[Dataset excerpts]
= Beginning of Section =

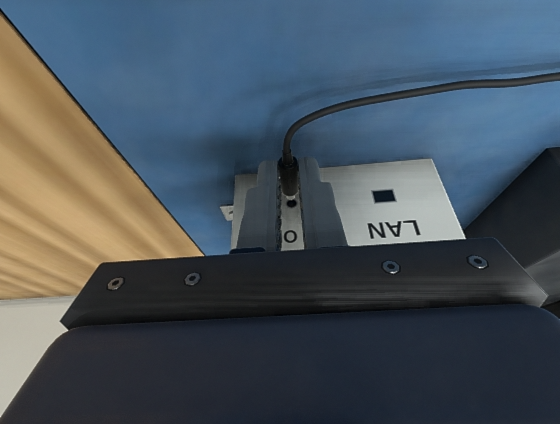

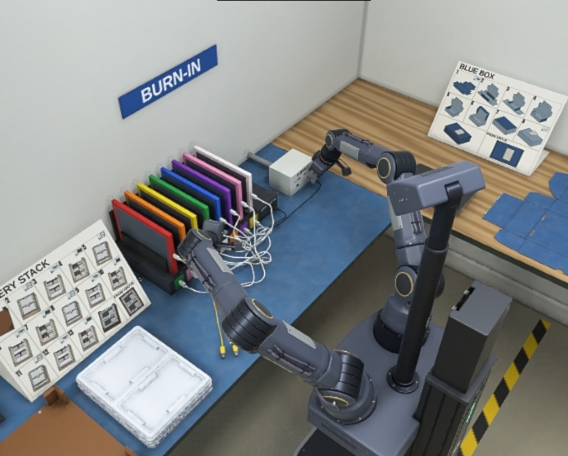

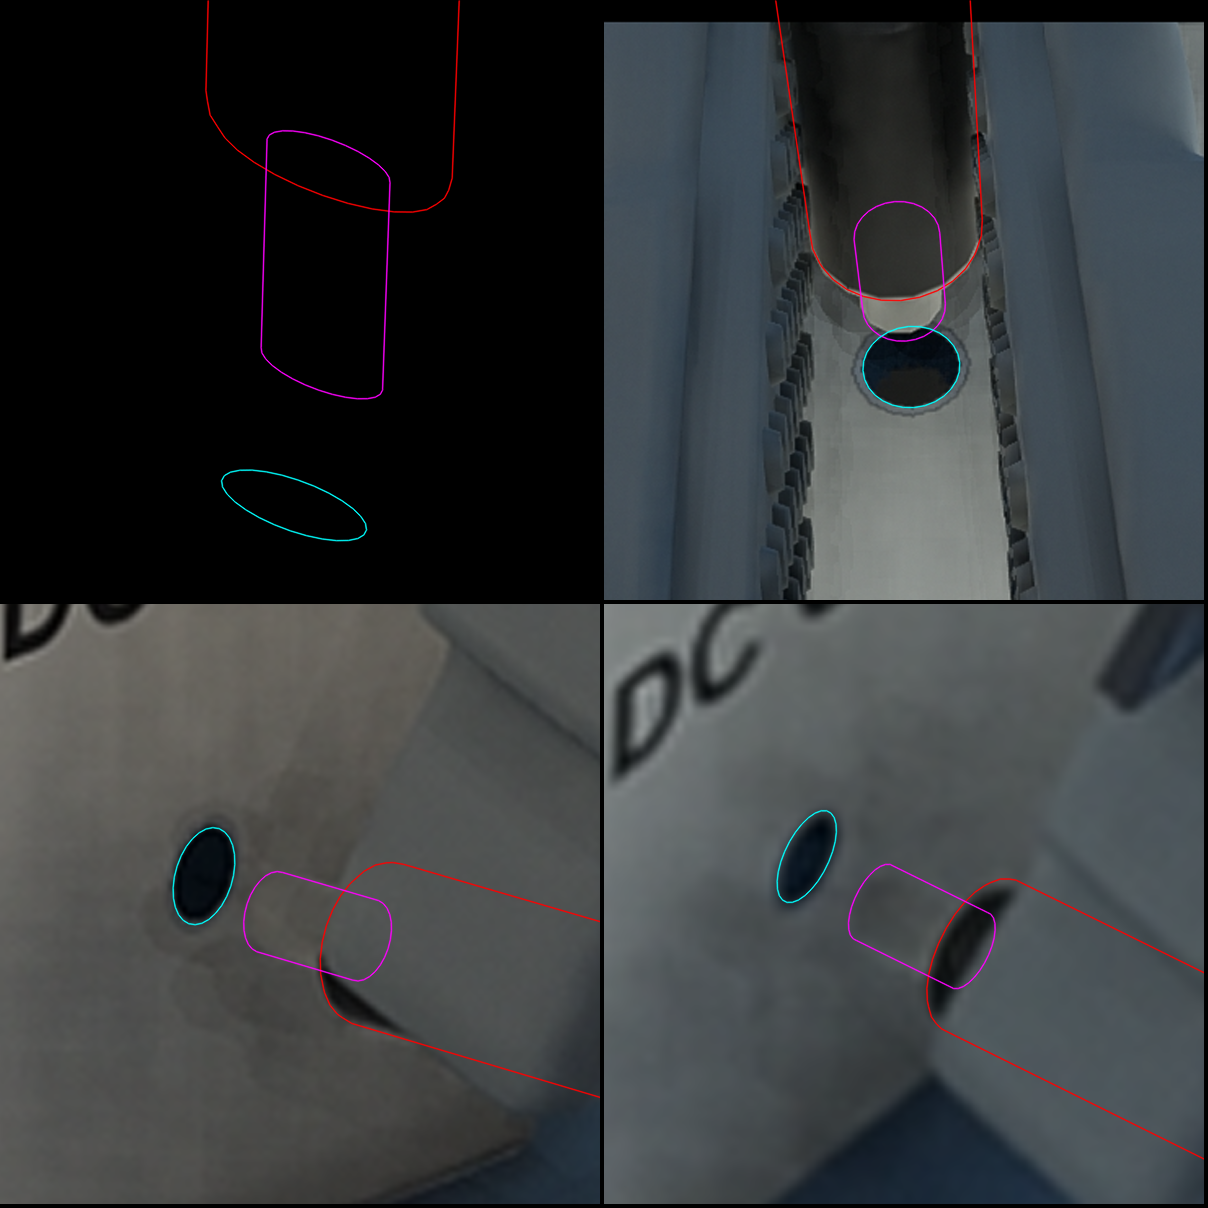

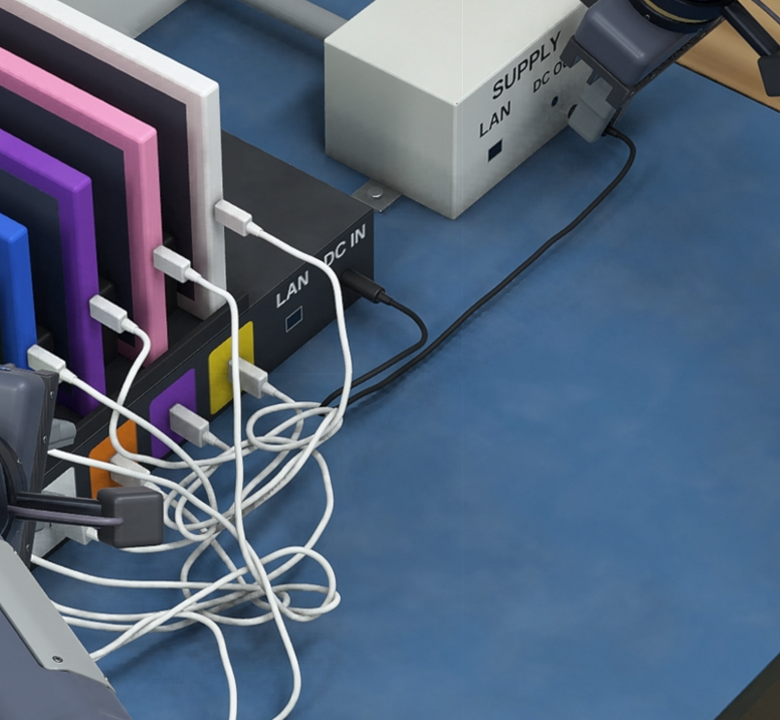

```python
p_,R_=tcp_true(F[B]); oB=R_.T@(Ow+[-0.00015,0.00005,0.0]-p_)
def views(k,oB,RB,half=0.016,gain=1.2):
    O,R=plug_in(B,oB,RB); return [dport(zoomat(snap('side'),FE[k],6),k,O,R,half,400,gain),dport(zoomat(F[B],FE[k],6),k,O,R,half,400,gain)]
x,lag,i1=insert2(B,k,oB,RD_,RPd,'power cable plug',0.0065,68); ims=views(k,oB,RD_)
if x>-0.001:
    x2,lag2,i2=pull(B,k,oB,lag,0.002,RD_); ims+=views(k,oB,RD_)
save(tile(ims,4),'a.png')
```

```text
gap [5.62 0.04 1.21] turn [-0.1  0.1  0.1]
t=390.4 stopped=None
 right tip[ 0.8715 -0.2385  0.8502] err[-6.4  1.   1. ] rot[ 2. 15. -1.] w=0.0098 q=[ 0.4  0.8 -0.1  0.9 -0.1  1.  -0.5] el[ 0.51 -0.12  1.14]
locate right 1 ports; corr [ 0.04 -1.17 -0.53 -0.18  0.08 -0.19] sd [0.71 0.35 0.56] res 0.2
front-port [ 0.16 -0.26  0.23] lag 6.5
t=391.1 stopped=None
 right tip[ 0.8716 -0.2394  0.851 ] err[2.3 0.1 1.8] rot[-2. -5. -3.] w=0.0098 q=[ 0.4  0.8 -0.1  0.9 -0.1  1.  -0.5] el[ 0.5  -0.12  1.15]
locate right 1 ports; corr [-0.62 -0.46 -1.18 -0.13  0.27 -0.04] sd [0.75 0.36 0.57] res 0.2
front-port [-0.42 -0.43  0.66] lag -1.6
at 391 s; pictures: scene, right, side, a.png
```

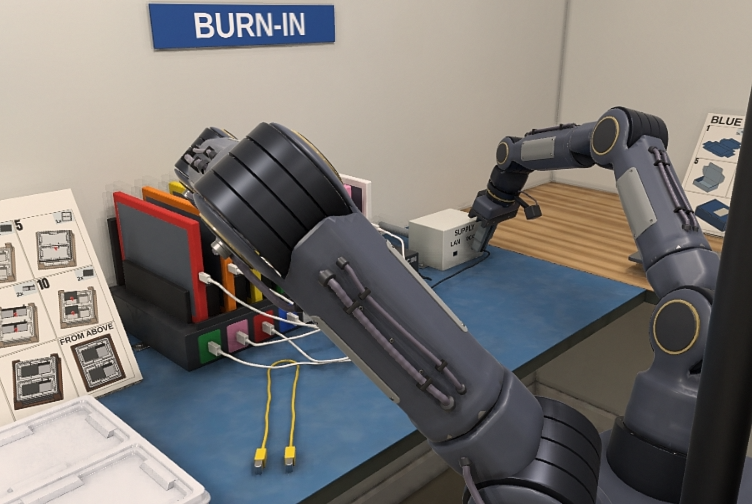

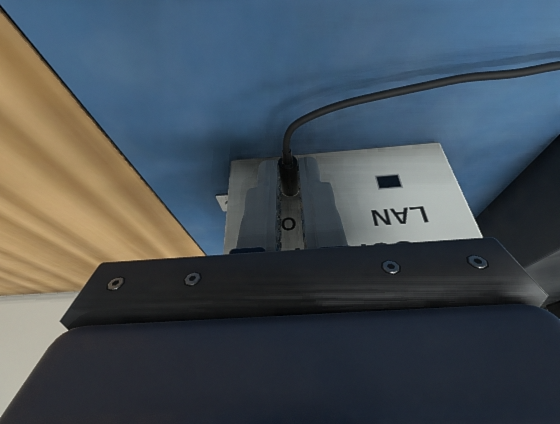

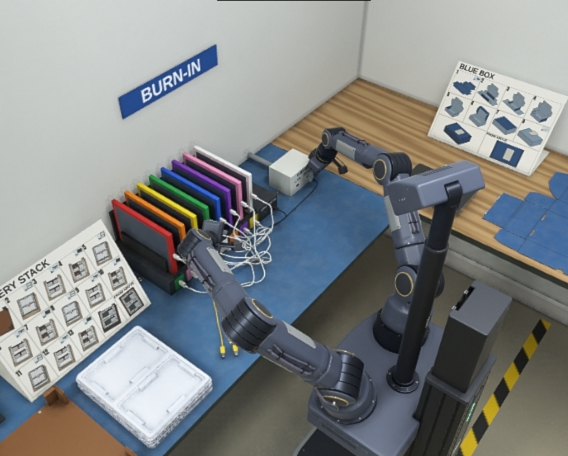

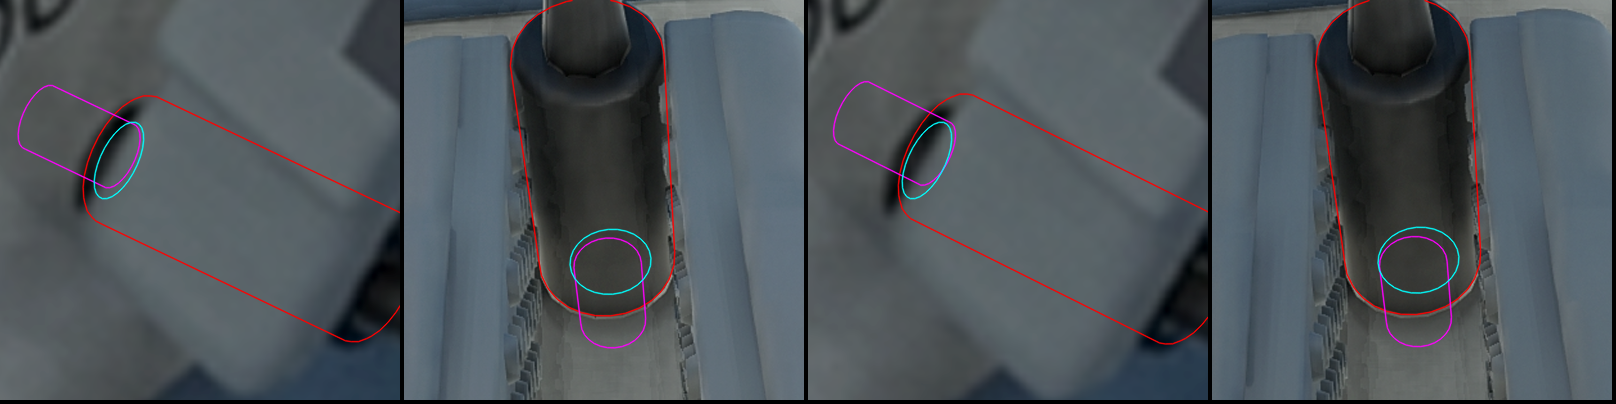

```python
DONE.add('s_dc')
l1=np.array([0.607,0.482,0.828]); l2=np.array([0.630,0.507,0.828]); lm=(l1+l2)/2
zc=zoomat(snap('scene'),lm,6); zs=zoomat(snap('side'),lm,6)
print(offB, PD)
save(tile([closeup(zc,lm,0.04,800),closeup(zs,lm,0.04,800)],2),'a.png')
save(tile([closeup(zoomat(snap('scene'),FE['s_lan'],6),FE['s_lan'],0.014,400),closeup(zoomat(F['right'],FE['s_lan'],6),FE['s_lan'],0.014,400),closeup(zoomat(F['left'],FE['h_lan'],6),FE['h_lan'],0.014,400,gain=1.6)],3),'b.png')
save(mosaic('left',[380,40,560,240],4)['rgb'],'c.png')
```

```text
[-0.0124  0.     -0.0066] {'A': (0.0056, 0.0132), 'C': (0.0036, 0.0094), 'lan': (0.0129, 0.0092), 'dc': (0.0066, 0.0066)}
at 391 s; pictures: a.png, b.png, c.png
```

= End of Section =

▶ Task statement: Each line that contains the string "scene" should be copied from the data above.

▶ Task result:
at 391 s; pictures: scene, right, side, a.png
zc=zoomat(snap('scene'),lm,6); zs=zoomat(snap('side'),lm,6)
save(tile([closeup(zoomat(snap('scene'),FE['s_lan'],6),FE['s_lan'],0.014,400),closeup(zoomat(F['right'],FE['s_lan'],6),FE['s_lan'],0.014,400),closeup(zoomat(F['left'],FE['h_lan'],6),FE['h_lan'],0.014,400,gain=1.6)],3),'b.png')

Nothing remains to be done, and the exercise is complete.